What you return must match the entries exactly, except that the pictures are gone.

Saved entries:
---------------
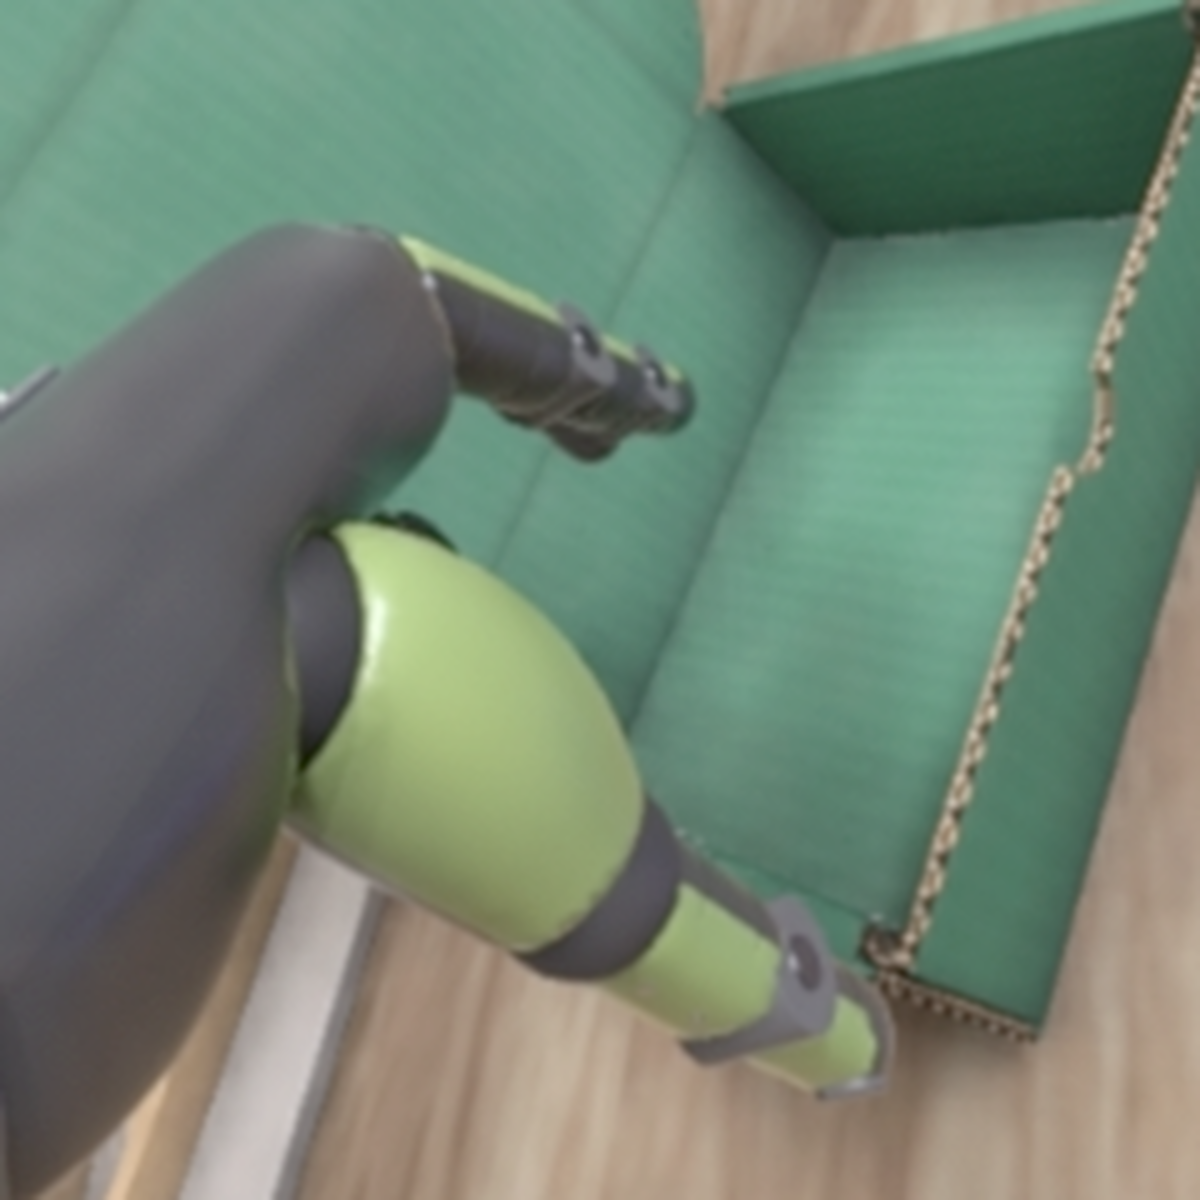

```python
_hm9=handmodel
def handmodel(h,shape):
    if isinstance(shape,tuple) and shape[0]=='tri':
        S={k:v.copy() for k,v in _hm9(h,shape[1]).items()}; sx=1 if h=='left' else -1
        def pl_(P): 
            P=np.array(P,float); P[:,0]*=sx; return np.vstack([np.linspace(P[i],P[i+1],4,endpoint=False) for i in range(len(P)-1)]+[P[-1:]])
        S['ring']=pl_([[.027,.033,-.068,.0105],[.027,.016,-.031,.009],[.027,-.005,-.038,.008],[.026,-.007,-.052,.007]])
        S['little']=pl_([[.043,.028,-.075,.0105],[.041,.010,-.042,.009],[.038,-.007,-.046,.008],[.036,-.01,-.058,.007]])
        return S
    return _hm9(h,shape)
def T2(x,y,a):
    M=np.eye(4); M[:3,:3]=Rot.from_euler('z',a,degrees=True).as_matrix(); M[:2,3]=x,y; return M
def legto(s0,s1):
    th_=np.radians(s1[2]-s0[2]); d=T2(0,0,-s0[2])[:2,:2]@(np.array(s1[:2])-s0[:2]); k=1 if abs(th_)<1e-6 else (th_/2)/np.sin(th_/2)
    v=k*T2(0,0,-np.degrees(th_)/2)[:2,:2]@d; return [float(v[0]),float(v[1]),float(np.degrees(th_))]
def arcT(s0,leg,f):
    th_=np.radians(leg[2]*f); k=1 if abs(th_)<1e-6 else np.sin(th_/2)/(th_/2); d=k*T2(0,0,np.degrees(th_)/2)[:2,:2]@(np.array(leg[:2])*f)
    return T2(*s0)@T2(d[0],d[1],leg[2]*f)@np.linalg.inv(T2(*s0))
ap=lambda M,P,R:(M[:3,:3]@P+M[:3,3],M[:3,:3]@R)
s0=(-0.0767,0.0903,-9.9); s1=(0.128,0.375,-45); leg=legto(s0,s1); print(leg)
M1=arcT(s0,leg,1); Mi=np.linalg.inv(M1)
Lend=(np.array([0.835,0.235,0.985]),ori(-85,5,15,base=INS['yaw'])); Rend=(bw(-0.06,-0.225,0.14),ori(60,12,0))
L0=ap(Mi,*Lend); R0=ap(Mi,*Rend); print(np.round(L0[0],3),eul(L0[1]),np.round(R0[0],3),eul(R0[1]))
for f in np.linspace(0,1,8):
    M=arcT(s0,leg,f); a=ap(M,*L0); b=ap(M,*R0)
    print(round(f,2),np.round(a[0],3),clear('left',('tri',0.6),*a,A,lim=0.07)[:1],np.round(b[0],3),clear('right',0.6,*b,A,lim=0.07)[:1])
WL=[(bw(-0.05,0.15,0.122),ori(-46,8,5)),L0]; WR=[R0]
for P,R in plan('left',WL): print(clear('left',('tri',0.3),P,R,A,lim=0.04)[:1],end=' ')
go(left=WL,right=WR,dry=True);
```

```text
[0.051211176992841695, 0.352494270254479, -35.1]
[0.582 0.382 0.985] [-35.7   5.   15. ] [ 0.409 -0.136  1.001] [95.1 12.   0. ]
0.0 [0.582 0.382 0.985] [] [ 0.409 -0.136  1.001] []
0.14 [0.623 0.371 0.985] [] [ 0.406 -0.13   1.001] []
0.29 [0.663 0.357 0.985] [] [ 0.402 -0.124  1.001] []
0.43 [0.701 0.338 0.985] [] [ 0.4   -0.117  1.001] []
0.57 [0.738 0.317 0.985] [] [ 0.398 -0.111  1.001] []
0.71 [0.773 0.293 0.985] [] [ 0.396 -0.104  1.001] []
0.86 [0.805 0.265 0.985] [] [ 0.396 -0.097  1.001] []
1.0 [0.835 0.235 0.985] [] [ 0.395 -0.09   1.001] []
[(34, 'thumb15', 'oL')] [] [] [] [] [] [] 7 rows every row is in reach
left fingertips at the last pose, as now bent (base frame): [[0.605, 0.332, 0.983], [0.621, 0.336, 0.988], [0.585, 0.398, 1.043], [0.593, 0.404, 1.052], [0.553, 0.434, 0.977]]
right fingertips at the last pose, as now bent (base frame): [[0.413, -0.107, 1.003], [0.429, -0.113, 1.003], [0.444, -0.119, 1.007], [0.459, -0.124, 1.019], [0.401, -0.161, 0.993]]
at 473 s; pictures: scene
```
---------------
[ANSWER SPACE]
```python
_hm9=handmodel
def handmodel(h,shape):
    if isinstance(shape,tuple) and shape[0]=='tri':
        S={k:v.copy() for k,v in _hm9(h,shape[1]).items()}; sx=1 if h=='left' else -1
        def pl_(P): 
            P=np.array(P,float); P[:,0]*=sx; return np.vstack([np.linspace(P[i],P[i+1],4,endpoint=False) for i in range(len(P)-1)]+[P[-1:]])
        S['ring']=pl_([[.027,.033,-.068,.0105],[.027,.016,-.031,.009],[.027,-.005,-.038,.008],[.026,-.007,-.052,.007]])
        S['little']=pl_([[.043,.028,-.075,.0105],[.041,.010,-.042,.009],[.038,-.007,-.046,.008],[.036,-.01,-.058,.007]])
        return S
    return _hm9(h,shape)
def T2(x,y,a):
    M=np.eye(4); M[:3,:3]=Rot.from_euler('z',a,degrees=True).as_matrix(); M[:2,3]=x,y; return M
def legto(s0,s1):
    th_=np.radians(s1[2]-s0[2]); d=T2(0,0,-s0[2])[:2,:2]@(np.array(s1[:2])-s0[:2]); k=1 if abs(th_)<1e-6 else (th_/2)/np.sin(th_/2)
    v=k*T2(0,0,-np.degrees(th_)/2)[:2,:2]@d; return [float(v[0]),float(v[1]),float(np.degrees(th_))]
def arcT(s0,leg,f):
    th_=np.radians(leg[2]*f); k=1 if abs(th_)<1e-6 else np.sin(th_/2)/(th_/2); d=k*T2(0,0,np.degrees(th_)/2)[:2,:2]@(np.array(leg[:2])*f)
    return T2(*s0)@T2(d[0],d[1],leg[2]*f)@np.linalg.inv(T2(*s0))
ap=lambda M,P,R:(M[:3,:3]@P+M[:3,3],M[:3,:3]@R)
s0=(-0.0767,0.0903,-9.9); s1=(0.128,0.375,-45); leg=legto(s0,s1); print(leg)
M1=arcT(s0,leg,1); Mi=np.linalg.inv(M1)
Lend=(np.array([0.835,0.235,0.985]),ori(-85,5,15,base=INS['yaw'])); Rend=(bw(-0.06,-0.225,0.14),ori(60,12,0))
L0=ap(Mi,*Lend); R0=ap(Mi,*Rend); print(np.round(L0[0],3),eul(L0[1]),np.round(R0[0],3),eul(R0[1]))
for f in np.linspace(0,1,8):
    M=arcT(s0,leg,f); a=ap(M,*L0); b=ap(M,*R0)
    print(round(f,2),np.round(a[0],3),clear('left',('tri',0.6),*a,A,lim=0.07)[:1],np.round(b[0],3),clear('right',0.6,*b,A,lim=0.07)[:1])
WL=[(bw(-0.05,0.15,0.122),ori(-46,8,5)),L0]; WR=[R0]
for P,R in plan('left',WL): print(clear('left',('tri',0.3),P,R,A,lim=0.04)[:1],end=' ')
go(left=WL,right=WR,dry=True);
```

```text
[0.051211176992841695, 0.352494270254479, -35.1]
[0.582 0.382 0.985] [-35.7   5.   15. ] [ 0.409 -0.136  1.001] [95.1 12.   0. ]
0.0 [0.582 0.382 0.985] [] [ 0.409 -0.136  1.001] []
0.14 [0.623 0.371 0.985] [] [ 0.406 -0.13   1.001] []
0.29 [0.663 0.357 0.985] [] [ 0.402 -0.124  1.001] []
0.43 [0.701 0.338 0.985] [] [ 0.4   -0.117  1.001] []
0.57 [0.738 0.317 0.985] [] [ 0.398 -0.111  1.001] []
0.71 [0.773 0.293 0.985] [] [ 0.396 -0.104  1.001] []
0.86 [0.805 0.265 0.985] [] [ 0.396 -0.097  1.001] []
1.0 [0.835 0.235 0.985] [] [ 0.395 -0.09   1.001] []
[(34, 'thumb15', 'oL')] [] [] [] [] [] [] 7 rows every row is in reach
left fingertips at the last pose, as now bent (base frame): [[0.605, 0.332, 0.983], [0.621, 0.336, 0.988], [0.585, 0.398, 1.043], [0.593, 0.404, 1.052], [0.553, 0.434, 0.977]]
right fingertips at the last pose, as now bent (base frame): [[0.413, -0.107, 1.003], [0.429, -0.113, 1.003], [0.444, -0.119, 1.007], [0.459, -0.124, 1.019], [0.401, -0.161, 0.993]]
at 473 s; pictures: scene
```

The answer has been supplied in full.